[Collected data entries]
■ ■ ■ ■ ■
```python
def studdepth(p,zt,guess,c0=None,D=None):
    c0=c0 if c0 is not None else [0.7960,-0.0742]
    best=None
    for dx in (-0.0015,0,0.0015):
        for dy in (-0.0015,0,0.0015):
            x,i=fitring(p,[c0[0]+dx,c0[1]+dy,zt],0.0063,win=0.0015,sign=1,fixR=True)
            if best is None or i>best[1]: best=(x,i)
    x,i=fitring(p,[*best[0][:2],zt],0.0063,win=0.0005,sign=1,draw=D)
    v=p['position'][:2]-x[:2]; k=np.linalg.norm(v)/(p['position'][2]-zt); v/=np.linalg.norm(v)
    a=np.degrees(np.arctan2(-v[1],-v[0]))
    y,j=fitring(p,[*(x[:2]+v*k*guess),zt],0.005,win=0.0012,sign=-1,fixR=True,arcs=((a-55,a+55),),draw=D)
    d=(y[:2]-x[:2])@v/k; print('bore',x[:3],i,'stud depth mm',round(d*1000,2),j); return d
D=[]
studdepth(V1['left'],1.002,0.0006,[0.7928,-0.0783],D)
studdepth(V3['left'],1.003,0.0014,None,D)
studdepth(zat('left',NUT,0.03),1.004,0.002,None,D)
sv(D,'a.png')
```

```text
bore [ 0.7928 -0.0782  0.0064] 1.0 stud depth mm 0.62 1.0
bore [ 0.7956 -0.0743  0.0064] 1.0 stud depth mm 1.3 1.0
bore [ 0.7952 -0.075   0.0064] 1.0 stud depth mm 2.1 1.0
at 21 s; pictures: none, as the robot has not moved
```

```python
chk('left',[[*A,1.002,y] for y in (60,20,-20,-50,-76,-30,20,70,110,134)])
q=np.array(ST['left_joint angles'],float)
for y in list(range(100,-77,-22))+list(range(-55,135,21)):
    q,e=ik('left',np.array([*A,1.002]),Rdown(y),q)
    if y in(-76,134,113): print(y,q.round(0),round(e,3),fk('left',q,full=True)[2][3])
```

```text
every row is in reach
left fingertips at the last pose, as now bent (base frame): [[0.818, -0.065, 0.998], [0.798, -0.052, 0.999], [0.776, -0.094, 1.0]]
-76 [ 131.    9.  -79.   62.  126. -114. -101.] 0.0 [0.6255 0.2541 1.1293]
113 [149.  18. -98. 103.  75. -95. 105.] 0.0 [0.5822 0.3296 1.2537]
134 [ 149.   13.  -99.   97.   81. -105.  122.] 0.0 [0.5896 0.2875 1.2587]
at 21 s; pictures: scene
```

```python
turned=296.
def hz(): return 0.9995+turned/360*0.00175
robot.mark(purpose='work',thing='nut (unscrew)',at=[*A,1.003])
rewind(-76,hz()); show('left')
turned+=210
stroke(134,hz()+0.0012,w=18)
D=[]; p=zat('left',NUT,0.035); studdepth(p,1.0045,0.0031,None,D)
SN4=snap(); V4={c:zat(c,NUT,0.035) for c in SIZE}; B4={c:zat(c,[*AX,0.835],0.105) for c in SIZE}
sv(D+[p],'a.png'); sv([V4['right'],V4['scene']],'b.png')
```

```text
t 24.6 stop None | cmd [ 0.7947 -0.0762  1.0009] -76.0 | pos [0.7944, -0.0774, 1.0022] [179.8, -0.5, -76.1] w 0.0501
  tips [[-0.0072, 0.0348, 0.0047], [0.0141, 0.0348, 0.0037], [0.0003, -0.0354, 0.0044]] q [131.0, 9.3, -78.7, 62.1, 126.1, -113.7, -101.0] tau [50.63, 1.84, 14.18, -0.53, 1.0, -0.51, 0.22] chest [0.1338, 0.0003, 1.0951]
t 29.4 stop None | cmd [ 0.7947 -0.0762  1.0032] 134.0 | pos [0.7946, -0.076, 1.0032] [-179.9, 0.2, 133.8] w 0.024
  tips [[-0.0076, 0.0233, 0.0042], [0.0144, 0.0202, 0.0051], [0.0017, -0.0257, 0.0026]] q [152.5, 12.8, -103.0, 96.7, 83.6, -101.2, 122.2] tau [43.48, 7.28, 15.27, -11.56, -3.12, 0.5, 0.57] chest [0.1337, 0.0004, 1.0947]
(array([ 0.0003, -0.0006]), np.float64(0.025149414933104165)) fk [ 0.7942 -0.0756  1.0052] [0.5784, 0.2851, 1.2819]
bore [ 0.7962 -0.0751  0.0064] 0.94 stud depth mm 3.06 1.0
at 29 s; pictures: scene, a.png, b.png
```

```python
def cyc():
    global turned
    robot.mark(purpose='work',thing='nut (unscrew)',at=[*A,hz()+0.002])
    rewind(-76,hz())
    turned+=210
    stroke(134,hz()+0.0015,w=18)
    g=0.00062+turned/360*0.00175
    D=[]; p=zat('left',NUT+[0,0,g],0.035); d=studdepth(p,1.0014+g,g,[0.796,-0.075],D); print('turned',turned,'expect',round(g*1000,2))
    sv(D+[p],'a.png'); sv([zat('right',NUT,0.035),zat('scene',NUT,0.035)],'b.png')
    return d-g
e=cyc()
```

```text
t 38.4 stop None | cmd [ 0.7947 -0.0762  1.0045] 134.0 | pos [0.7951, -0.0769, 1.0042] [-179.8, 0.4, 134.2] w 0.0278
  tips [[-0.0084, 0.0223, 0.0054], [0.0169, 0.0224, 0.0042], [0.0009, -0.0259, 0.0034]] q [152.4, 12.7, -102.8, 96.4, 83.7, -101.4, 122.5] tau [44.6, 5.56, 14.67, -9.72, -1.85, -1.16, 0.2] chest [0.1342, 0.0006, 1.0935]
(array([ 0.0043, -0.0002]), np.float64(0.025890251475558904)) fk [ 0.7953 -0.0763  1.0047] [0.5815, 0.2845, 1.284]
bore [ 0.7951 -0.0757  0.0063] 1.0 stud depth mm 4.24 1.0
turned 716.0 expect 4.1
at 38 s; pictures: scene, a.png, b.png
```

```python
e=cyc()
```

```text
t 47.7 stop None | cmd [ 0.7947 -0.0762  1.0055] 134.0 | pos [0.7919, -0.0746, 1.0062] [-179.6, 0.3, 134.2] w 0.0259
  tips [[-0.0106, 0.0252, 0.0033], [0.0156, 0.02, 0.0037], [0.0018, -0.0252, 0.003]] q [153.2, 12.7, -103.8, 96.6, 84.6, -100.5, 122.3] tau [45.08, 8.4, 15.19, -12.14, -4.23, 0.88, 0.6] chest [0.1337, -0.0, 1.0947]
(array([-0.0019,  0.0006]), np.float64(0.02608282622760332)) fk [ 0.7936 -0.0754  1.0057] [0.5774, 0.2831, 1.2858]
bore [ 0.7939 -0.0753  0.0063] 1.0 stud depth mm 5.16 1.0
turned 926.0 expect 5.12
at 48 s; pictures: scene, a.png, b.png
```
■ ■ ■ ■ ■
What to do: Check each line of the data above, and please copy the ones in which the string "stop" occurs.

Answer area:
t 24.6 stop None | cmd [ 0.7947 -0.0762  1.0009] -76.0 | pos [0.7944, -0.0774, 1.0022] [179.8, -0.5, -76.1] w 0.0501
t 29.4 stop None | cmd [ 0.7947 -0.0762  1.0032] 134.0 | pos [0.7946, -0.076, 1.0032] [-179.9, 0.2, 133.8] w 0.024
t 38.4 stop None | cmd [ 0.7947 -0.0762  1.0045] 134.0 | pos [0.7951, -0.0769, 1.0042] [-179.8, 0.4, 134.2] w 0.0278
t 47.7 stop None | cmd [ 0.7947 -0.0762  1.0055] 134.0 | pos [0.7919, -0.0746, 1.0062] [-179.6, 0.3, 134.2] w 0.0259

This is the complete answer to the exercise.